Additional Information:



- Tar and roses are the two descriptors most associated with this red grape grown, almost solely, in Italy's Piedmont, where it has achieved fame under the guises of the incredibly and age-worthy wines of Barolo and Barbaresco. Characterized by chewy tannins, high acidity, high-tone cherry and raspberry fruit and truffle aromas and flavors, Nebbiolo has rightfully earned its reputation. Sadly the late-ripening varietal is quite delicate and is prone to disease as well as damage by hail that frequently pelts the region. Outside of Barolo and Barbaresco, Nebbiolo is grown in the DOCs of Gattinara, Spanna and Ghemme. The Nebbiolos of the Nebbiolo d'Alba DOC in the southeastern part of Piedmont are generally lighter and more immediately approachable versions of the grape, aged for less time than Barolo and Barbaresco, which also makes them less expensive. Langhe Nebbiolos are generally made from declassified fruit from the aforementioned regions of Barolo, Barbaresco and Nebbiolo d'Alba.
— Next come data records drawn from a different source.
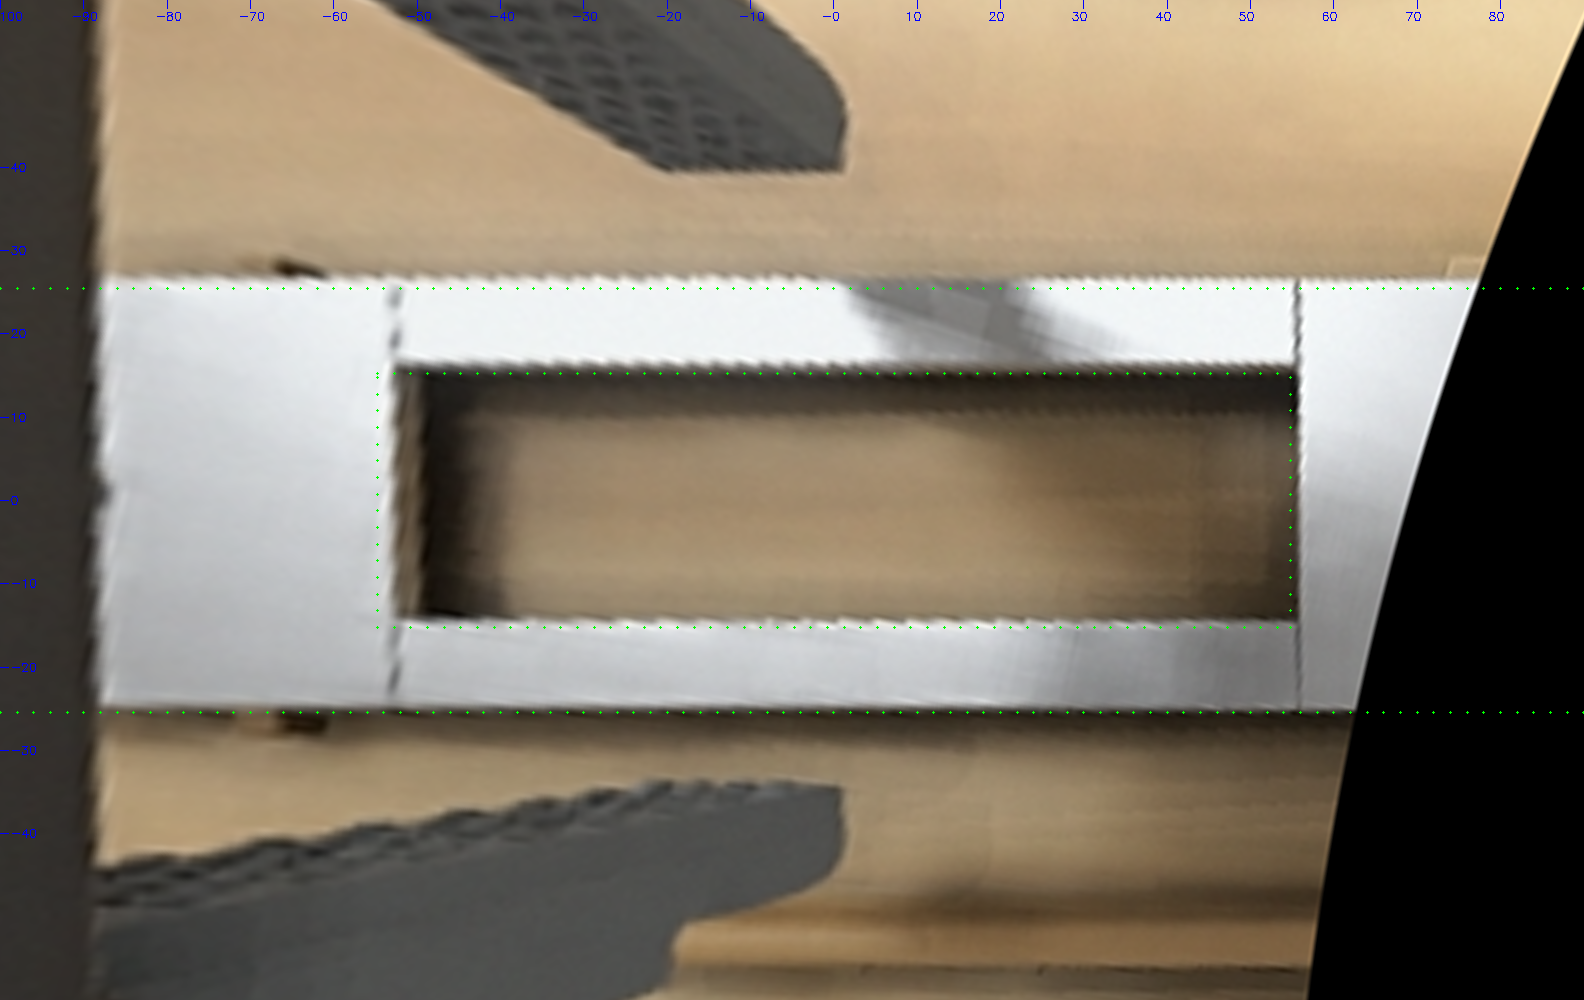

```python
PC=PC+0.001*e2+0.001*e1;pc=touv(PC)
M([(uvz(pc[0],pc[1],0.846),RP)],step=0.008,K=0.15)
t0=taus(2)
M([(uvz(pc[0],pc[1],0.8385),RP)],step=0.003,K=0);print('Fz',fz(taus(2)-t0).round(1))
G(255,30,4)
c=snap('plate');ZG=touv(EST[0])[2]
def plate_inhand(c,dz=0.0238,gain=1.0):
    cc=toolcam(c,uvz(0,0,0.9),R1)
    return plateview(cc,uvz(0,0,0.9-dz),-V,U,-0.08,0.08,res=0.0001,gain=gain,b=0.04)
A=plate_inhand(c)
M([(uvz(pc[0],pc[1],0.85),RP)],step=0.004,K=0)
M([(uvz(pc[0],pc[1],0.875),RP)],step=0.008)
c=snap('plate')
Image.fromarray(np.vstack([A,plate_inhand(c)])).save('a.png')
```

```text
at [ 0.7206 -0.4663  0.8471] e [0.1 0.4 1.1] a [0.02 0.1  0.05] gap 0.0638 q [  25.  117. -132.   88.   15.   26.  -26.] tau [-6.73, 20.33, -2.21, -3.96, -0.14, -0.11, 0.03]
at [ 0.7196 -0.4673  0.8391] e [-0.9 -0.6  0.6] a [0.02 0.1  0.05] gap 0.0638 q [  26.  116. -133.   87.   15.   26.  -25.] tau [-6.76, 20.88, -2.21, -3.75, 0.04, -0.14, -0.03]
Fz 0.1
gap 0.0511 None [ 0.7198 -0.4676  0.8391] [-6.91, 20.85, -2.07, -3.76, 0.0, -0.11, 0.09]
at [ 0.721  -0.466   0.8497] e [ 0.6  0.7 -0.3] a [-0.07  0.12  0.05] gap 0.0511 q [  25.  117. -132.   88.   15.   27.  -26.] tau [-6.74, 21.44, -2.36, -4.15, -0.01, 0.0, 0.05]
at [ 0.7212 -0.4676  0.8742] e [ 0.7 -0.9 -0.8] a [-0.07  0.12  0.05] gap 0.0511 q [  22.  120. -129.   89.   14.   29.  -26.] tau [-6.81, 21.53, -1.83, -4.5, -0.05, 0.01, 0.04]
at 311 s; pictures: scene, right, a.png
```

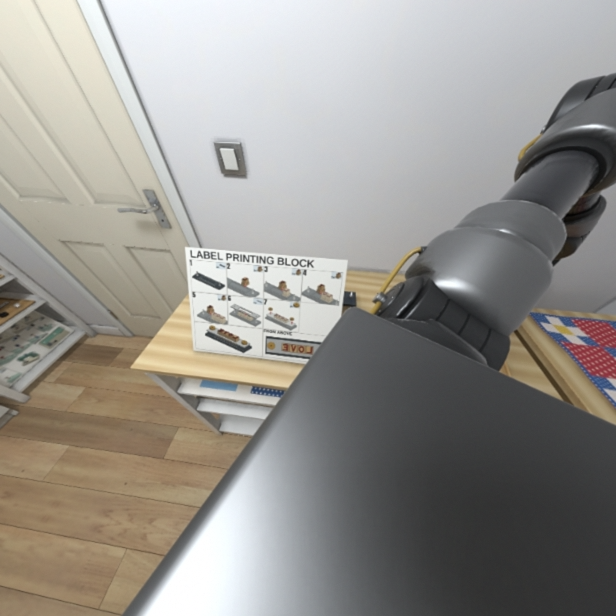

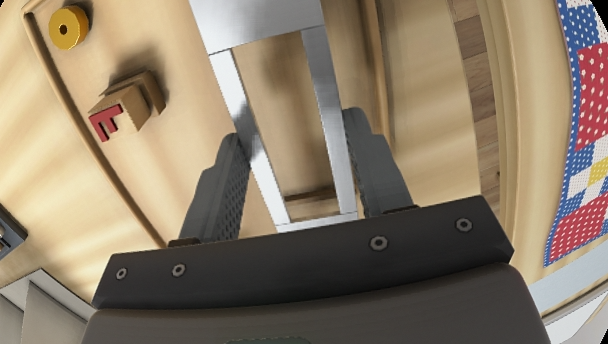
- Once named Enotria for its abundant vineyards, Italy (thanks to the ancient Greeks and Romans) has had an enormous impact on the wine world. From the shores of Italy, the Romans brought grapes and their winemaking techniques to North Africa, Spain and Portugal, Germany, France, the Danube Valley, the Middle East and even England. Modern Italy, which didn't actually exist as a country until the 1870s, once produced mainly simple, everyday wine. It wasn't until the 1970s that Italy began the change toward quality. The 1980s showed incredible efforts and a lot of experimentation. The 1990s marked the real jump in consistent quality, including excellence in many Region that had been indistinct for ages. The entire Italian peninsula is seeing a winemaking revolution and is now one of the most exciting wine Region in the world.


- Piedmont is in the Northwestern region of Italy, bordering France and Switzerland. Piedmont is predominantly a plain where the water flows from the Swiss and French Alps to form the headwaters of the Po river. The major wine producing areas are in the southern portion of the region in the hills known as the "Langhe". Here the people speak a dialect that is 1/3 French and 2/3 Italian that portrays their historical roots. Their cuisine is one of the most creative and interesting in Italy. Nebbiolo is the King grape here, producing Barolo and Barbaresco. In addition, the Barbera and Dolcetto are the workhorse grapes that produce the largest quantity of wine. Piedmont is predominantly a red wine producing area. There are a few whites made in Piedmont, and the Moscato grape produces a large volume of sweet, semi-sweet and sparkling wines as well.
Specific Appellation:


- Barbaresco is a small village in Piedmont rising up out of the plain to sit in the Langhe hills. Here they produce a 100% Nebbiolo wine that takes its name from the village. Barbaresco is a serious wine of power and depth with an ability to age for multiple decades. Often thought of as the feminine version of Barolo, Barbaresco is a dramatically smaller region than its cousin. Barbaresco can only be produced within 1265 acres, and a maximum of 85,000 cases per year can be produced from the more than 500 growers. It is separated into four different communes of which three dominate, Barbaresco, Neive and Treiso. Angelo Gaja is perhaps one of the best known producers in the wine world, let alone Barbaresco, lives in the village. Recent technological and viticultural advances have made the wines more consistent, deeper in color and more flavorful. A wine of great perfume, the classic nose is "tar and roses", and complexity. Barbaresco is best served with roast meats, game birds or powerful cheese.